Leverage

Mai 22nd, 2010 von Forextrader

Leverage (engl. für “Hebelwirkung”)

Wie im Kapitel über Margin schon erwähnt wurde, wird am Forex Markt mit geliehenem Kapital gehandelt. Hierfür muss ein gewisser Betrag als Sicherheitsleistung hinterlegt werden.
Diese Summe kann entweder als Prozentsatz oder als Verhältnis (wie bei Leverage) angegeben werden.

Hierfür nun die genauere Erklärung:
Bei einer maximalen Leverage von 100:1 (dies ist gleichbedeutend mit einer minimalen Marginanforderung von 1%) bedeutet dies, dass sie eine 100.000 Euro Position mit 1000 Euro handeln können. Wäre die maximale Leverage von 200:1 (0,5% Margin) brauchen Sie für die gleiche Position 500 Euro Sicherheitsleistung, bei 400:1 (0,25% Margin) sogar nur 250 Euro.
Die maximal verwendbare Leverage ist abhängig von Ihrem Forexbroker und wie viel Sie beim Forextrading riskieren wollen.
Allgemein kann man jedoch sagen, dass es mit sehr hohem Risiko verbunden ist, eine hohe Leverage zu verwenden. Besonders zu Beginn der Forextrader-Karriere sollte man sich des Risikos bewusst sein, welches hohe Leverage mit sich bringen kann.
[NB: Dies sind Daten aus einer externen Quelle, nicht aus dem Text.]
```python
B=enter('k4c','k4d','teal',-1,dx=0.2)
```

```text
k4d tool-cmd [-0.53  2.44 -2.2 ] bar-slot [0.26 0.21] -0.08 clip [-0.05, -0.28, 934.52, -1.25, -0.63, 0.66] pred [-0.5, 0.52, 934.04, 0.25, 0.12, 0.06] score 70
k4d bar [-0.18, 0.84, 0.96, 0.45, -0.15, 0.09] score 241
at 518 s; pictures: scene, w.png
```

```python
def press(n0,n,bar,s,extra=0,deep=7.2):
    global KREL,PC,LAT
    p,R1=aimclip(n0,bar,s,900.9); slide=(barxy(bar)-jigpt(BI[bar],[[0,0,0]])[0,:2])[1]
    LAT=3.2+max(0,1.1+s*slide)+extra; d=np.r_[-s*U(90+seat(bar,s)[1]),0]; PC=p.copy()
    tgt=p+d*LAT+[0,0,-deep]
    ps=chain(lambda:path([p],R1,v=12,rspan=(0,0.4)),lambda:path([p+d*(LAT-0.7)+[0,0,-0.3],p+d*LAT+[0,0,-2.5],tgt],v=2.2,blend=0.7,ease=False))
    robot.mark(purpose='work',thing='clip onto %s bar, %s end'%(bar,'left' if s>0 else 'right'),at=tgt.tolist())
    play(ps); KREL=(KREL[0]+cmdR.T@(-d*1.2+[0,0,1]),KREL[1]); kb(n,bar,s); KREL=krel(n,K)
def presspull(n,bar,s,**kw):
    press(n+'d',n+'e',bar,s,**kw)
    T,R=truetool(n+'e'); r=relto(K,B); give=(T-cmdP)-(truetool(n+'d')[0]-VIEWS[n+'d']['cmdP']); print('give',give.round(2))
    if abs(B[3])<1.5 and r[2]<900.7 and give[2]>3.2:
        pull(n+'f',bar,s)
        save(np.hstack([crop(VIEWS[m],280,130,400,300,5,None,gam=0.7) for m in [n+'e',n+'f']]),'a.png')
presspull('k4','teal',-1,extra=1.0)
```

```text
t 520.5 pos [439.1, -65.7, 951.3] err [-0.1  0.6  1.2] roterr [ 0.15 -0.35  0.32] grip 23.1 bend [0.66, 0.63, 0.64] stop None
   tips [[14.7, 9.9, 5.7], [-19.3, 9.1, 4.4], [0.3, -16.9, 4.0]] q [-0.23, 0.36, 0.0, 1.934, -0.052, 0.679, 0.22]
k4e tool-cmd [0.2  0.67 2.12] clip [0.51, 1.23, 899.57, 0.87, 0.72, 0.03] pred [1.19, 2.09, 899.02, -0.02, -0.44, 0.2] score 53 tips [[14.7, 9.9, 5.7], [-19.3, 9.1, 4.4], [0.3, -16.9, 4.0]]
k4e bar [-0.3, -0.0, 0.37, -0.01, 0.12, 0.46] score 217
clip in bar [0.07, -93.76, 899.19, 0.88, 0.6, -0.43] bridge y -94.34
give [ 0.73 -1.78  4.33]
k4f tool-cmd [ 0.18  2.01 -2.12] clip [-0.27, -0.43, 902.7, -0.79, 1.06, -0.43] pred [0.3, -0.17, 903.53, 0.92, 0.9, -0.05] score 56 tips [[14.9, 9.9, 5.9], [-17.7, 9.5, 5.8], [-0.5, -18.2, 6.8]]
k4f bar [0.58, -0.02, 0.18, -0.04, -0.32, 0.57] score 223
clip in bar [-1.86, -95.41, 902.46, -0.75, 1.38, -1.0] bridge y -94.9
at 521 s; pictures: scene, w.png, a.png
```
Hier nun ein Beispiel für Leverage:
Sie haben ein Kontoguthaben von 10.100 Euro, die minimalen Marginanforderungen betragen 1%, was also einer maximalen Leverage von 100:1 entspricht. Sie könnten also mit ihrem Kontoguthaben eine 1.000.000 Euro Position handeln (was tatsächlich ein Hebelgrad von 100:1 wäre), würden aber in diesem Fall 10.000 Euro als Margin benötigen und somit nur 100 Euro freie Margin mehr haben um mögliche Verluste abzufangen. Selbst wenn die Position nur kurzfristig gegen Sie (also nicht in die geplante Richtung) laufen würde (was auch bei korrekter Markteinschätzung durchaus geschehen kann), würde ein Margin Call ausgelöst und ihre Position würde vom Broker geschlossen werden.
In diesem Beispiel besteht die Gefahr besonders darin, dass man leicht vergisst, dass die kleinste mögliche Bewegung (1 Pip) bei einer Position dieser Grösse (1.000.000 Euro) bereits ca. 100 Euro wert ist und Bewegungen von mehreren Pips in wenigen Sekunden nicht ungewöhnlich sind. Daher ist es extrem riskant, die maximale Leverage zu verwenden, also keine freie Margin zu haben.

Geschrieben in Devisenhandel | Keine Kommentare »

Forexbroker

Mai 22nd, 2010 von Forextrader

Die meisten Devisenhändler und Forextrader nutzen einen Broker, um ihre Forex Transaktionen zu tätigen. Die geläufigsten Bezeichnungen hierfür sind: Forexbroker, Devisenbroker, aber auch Währungsbroker.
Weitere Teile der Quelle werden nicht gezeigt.